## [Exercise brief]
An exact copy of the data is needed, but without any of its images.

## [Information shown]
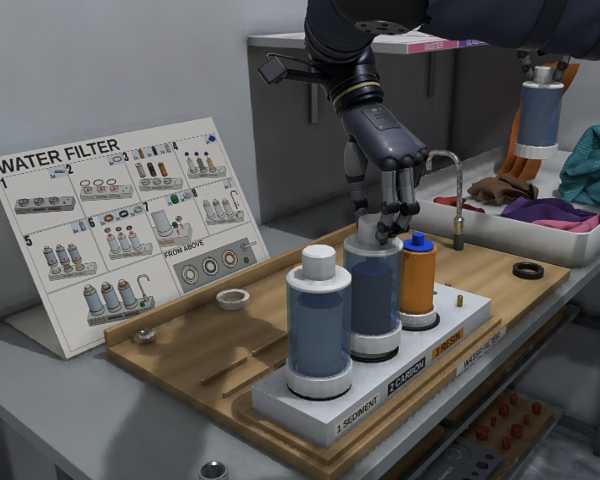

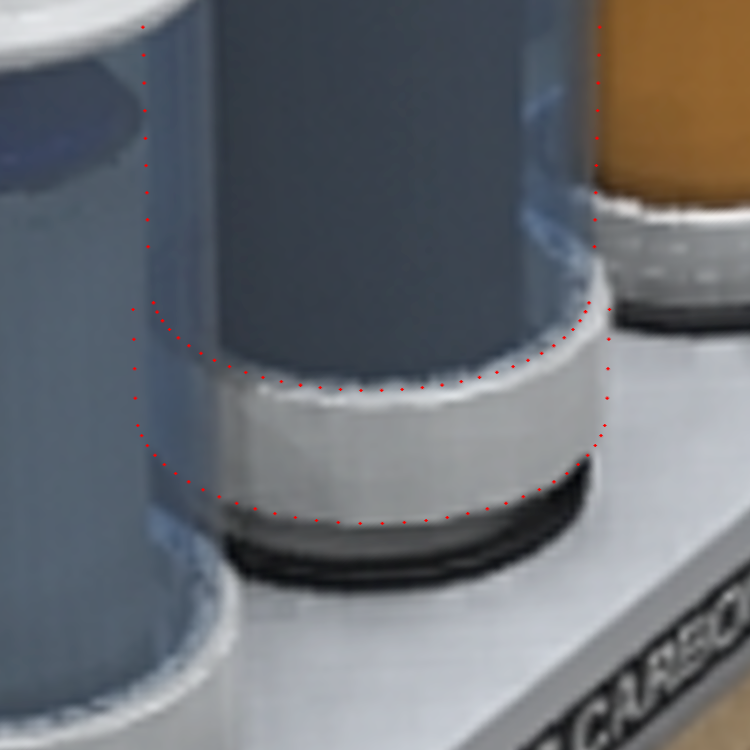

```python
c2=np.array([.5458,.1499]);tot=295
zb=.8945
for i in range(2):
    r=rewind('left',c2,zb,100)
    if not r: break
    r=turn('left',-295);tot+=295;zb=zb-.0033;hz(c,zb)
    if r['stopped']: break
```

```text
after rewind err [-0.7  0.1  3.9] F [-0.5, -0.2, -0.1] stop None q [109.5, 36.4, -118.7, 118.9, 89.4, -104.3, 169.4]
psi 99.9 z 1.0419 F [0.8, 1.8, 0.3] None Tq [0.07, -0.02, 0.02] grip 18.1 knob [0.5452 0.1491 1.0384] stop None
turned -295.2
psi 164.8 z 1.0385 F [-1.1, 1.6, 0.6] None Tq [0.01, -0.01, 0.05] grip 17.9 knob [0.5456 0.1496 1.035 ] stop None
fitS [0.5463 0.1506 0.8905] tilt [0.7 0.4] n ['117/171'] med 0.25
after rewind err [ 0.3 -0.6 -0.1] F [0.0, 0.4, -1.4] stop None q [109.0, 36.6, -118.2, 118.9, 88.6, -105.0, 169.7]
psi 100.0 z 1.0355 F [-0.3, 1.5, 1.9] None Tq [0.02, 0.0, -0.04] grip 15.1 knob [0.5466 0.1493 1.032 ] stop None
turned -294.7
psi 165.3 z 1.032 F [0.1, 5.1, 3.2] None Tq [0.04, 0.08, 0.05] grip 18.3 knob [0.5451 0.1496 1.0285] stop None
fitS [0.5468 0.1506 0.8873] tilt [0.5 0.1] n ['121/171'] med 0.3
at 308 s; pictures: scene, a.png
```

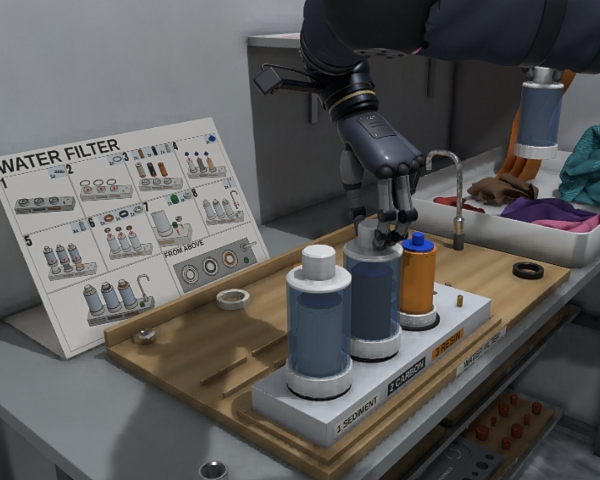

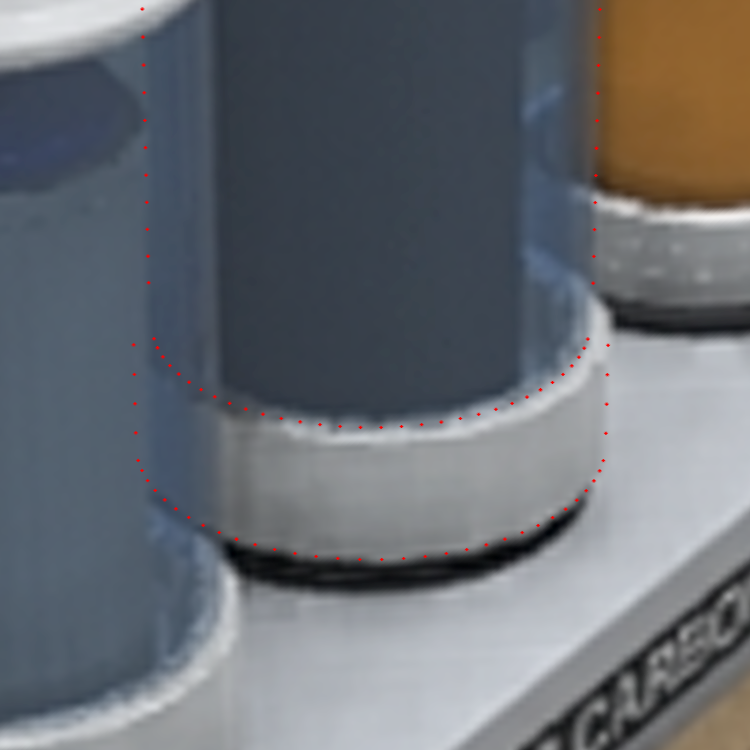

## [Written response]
```python
c2=np.array([.5458,.1499]);tot=295
zb=.8945
for i in range(2):
    r=rewind('left',c2,zb,100)
    if not r: break
    r=turn('left',-295);tot+=295;zb=zb-.0033;hz(c,zb)
    if r['stopped']: break
```

```text
after rewind err [-0.7  0.1  3.9] F [-0.5, -0.2, -0.1] stop None q [109.5, 36.4, -118.7, 118.9, 89.4, -104.3, 169.4]
psi 99.9 z 1.0419 F [0.8, 1.8, 0.3] None Tq [0.07, -0.02, 0.02] grip 18.1 knob [0.5452 0.1491 1.0384] stop None
turned -295.2
psi 164.8 z 1.0385 F [-1.1, 1.6, 0.6] None Tq [0.01, -0.01, 0.05] grip 17.9 knob [0.5456 0.1496 1.035 ] stop None
fitS [0.5463 0.1506 0.8905] tilt [0.7 0.4] n ['117/171'] med 0.25
after rewind err [ 0.3 -0.6 -0.1] F [0.0, 0.4, -1.4] stop None q [109.0, 36.6, -118.2, 118.9, 88.6, -105.0, 169.7]
psi 100.0 z 1.0355 F [-0.3, 1.5, 1.9] None Tq [0.02, 0.0, -0.04] grip 15.1 knob [0.5466 0.1493 1.032 ] stop None
turned -294.7
psi 165.3 z 1.032 F [0.1, 5.1, 3.2] None Tq [0.04, 0.08, 0.05] grip 18.3 knob [0.5451 0.1496 1.0285] stop None
fitS [0.5468 0.1506 0.8873] tilt [0.5 0.1] n ['121/171'] med 0.3
at 308 s; pictures: scene, a.png
```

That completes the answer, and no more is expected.